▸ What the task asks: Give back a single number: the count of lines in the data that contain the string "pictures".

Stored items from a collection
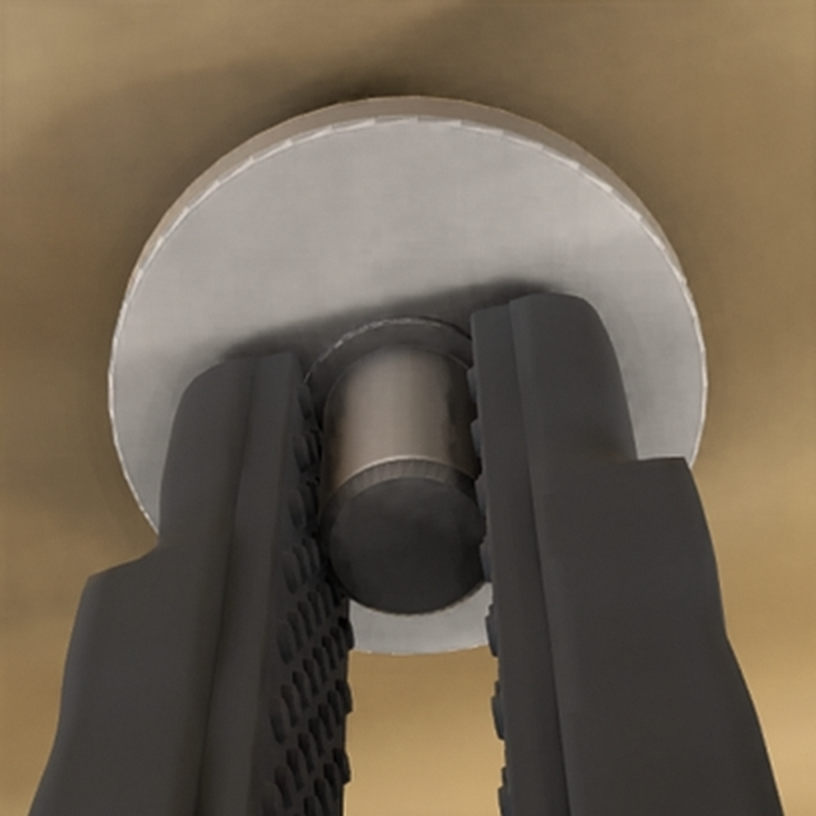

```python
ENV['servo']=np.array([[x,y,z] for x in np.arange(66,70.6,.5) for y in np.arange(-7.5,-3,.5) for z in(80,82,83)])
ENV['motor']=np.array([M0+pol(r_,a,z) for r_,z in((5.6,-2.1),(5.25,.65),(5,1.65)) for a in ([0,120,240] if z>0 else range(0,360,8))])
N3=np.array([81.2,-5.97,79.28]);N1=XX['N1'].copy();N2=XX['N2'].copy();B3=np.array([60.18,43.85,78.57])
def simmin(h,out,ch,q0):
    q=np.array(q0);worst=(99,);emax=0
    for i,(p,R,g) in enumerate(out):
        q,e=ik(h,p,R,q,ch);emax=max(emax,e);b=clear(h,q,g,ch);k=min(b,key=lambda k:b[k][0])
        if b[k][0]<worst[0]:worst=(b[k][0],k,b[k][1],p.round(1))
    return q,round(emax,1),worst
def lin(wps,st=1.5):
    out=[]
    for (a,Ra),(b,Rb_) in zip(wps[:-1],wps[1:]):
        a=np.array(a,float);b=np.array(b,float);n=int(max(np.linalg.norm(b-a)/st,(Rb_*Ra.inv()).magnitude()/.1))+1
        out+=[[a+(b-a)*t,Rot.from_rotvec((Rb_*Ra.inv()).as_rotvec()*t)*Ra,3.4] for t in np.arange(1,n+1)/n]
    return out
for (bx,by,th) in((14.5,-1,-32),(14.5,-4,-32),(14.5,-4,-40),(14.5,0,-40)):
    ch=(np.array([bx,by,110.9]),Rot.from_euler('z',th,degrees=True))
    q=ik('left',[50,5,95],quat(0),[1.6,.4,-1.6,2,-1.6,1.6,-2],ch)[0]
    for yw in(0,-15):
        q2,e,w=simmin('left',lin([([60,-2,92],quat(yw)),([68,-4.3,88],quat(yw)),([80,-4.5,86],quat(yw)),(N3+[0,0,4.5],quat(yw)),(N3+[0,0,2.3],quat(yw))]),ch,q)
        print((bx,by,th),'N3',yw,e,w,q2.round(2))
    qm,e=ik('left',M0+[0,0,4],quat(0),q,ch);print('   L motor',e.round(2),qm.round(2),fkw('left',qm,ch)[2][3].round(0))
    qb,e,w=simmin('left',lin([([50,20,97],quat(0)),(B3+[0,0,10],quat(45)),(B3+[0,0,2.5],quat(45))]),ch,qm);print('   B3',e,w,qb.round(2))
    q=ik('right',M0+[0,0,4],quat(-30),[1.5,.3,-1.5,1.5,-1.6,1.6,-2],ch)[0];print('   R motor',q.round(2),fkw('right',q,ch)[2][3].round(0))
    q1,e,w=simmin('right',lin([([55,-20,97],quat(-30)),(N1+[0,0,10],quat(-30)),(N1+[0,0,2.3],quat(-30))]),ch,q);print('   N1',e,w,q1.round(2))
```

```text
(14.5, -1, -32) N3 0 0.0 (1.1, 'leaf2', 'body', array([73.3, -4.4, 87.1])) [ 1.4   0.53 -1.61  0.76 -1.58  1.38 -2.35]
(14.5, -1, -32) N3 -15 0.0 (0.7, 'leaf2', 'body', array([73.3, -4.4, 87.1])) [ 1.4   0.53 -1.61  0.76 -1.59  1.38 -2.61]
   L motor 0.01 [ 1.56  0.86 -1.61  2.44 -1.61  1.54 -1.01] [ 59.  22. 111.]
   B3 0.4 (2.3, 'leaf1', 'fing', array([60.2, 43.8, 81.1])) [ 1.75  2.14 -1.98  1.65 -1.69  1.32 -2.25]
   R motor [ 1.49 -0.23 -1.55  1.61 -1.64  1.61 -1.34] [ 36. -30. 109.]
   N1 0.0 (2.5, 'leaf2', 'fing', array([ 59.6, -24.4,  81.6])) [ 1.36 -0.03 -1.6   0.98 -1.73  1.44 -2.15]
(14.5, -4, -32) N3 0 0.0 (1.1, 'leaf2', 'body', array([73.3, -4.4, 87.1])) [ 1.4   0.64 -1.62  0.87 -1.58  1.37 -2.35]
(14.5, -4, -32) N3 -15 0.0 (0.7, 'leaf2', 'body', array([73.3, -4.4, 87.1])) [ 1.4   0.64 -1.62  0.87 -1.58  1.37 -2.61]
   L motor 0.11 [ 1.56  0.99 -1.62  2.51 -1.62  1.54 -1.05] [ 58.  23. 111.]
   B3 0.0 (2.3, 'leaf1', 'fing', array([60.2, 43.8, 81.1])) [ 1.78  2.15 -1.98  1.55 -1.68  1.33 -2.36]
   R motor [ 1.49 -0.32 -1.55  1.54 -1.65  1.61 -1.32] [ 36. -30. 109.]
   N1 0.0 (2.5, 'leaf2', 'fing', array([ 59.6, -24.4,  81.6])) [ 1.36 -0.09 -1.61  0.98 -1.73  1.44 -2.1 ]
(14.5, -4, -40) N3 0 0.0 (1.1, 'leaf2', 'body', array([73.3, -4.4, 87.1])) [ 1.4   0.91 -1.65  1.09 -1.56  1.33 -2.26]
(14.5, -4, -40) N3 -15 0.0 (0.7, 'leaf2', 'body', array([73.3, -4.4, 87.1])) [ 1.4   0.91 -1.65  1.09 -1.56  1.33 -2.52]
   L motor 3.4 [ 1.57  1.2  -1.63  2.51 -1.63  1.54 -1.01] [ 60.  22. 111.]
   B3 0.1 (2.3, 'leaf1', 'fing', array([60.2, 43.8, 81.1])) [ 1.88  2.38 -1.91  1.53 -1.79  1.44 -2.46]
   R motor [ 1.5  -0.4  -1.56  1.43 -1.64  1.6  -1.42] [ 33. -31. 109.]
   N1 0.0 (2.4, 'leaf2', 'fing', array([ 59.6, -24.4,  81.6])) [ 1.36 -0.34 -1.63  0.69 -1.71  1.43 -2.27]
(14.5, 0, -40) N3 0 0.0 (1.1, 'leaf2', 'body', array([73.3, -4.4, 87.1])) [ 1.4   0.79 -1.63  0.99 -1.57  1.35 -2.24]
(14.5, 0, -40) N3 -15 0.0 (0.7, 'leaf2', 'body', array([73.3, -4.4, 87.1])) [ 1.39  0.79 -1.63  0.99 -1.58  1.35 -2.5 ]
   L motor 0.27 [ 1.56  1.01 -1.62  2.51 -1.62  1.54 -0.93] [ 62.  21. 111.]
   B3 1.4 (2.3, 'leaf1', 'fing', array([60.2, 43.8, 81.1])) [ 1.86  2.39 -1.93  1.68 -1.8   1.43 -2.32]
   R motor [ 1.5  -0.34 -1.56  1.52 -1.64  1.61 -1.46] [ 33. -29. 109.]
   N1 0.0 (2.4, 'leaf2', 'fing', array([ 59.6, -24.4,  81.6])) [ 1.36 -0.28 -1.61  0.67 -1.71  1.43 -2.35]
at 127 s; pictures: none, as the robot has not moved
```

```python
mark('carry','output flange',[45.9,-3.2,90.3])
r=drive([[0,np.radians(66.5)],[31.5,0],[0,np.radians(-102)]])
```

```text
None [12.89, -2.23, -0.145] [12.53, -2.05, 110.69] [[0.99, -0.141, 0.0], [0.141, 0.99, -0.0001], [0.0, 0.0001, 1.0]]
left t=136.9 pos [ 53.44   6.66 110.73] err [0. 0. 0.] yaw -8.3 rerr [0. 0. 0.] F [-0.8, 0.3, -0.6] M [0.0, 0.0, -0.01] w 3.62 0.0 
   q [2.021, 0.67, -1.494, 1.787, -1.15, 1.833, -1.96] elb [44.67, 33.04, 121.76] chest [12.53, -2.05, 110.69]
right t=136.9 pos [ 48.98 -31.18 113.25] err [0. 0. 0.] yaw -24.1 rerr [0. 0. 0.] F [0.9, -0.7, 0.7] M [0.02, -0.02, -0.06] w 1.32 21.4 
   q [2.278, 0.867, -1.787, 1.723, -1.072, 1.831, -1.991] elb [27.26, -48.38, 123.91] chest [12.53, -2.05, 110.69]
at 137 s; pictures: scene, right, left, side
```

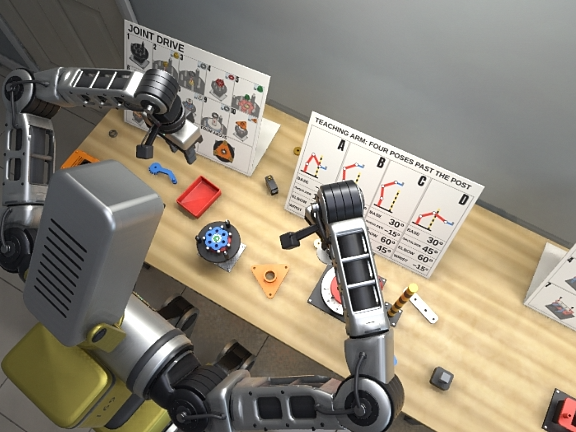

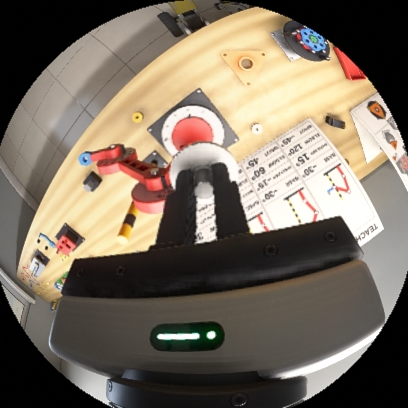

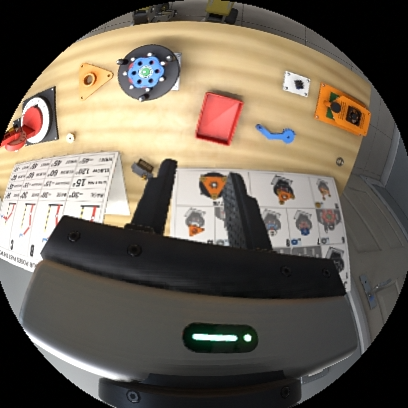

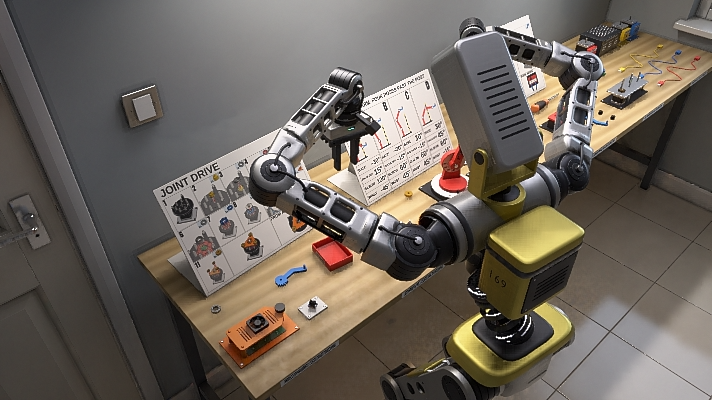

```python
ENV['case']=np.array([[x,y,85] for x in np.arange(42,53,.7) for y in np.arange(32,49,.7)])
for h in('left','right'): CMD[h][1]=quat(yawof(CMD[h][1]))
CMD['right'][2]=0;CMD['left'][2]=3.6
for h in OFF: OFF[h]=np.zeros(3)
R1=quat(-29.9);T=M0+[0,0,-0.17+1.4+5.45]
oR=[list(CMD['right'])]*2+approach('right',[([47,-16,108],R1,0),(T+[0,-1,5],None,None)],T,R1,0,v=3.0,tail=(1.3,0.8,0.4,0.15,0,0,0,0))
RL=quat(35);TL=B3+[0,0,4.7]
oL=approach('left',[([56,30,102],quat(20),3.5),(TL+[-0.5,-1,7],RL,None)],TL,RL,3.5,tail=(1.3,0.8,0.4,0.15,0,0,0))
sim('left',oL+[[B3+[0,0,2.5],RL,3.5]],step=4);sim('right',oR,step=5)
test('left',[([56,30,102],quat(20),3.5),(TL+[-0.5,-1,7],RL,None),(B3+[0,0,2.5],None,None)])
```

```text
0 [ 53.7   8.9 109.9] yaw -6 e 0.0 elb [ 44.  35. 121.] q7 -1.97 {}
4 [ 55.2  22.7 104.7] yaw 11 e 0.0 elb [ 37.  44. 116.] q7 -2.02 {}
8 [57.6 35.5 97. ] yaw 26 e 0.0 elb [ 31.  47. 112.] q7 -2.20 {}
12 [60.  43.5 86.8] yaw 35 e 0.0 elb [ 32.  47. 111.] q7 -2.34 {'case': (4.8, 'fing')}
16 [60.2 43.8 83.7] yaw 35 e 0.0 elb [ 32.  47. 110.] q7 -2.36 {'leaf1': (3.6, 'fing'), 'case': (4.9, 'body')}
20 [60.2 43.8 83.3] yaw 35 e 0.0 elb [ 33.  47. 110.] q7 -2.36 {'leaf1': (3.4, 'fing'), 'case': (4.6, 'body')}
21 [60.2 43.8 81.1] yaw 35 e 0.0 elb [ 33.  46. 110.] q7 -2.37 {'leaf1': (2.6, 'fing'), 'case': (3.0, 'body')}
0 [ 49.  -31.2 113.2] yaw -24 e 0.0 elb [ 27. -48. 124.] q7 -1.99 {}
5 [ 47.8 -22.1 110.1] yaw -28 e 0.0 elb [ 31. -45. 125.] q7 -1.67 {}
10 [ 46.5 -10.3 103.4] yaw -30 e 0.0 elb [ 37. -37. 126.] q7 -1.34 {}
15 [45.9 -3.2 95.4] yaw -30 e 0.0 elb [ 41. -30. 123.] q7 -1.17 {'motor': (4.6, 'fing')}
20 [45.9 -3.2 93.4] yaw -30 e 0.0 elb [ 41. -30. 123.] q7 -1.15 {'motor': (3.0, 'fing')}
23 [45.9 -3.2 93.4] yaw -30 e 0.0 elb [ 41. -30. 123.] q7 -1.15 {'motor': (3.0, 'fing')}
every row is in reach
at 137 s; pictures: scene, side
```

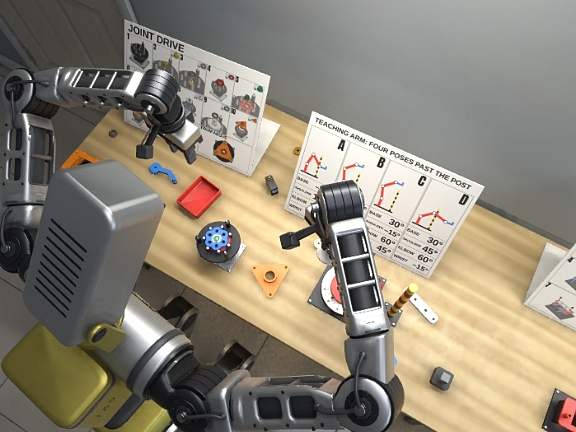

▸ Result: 3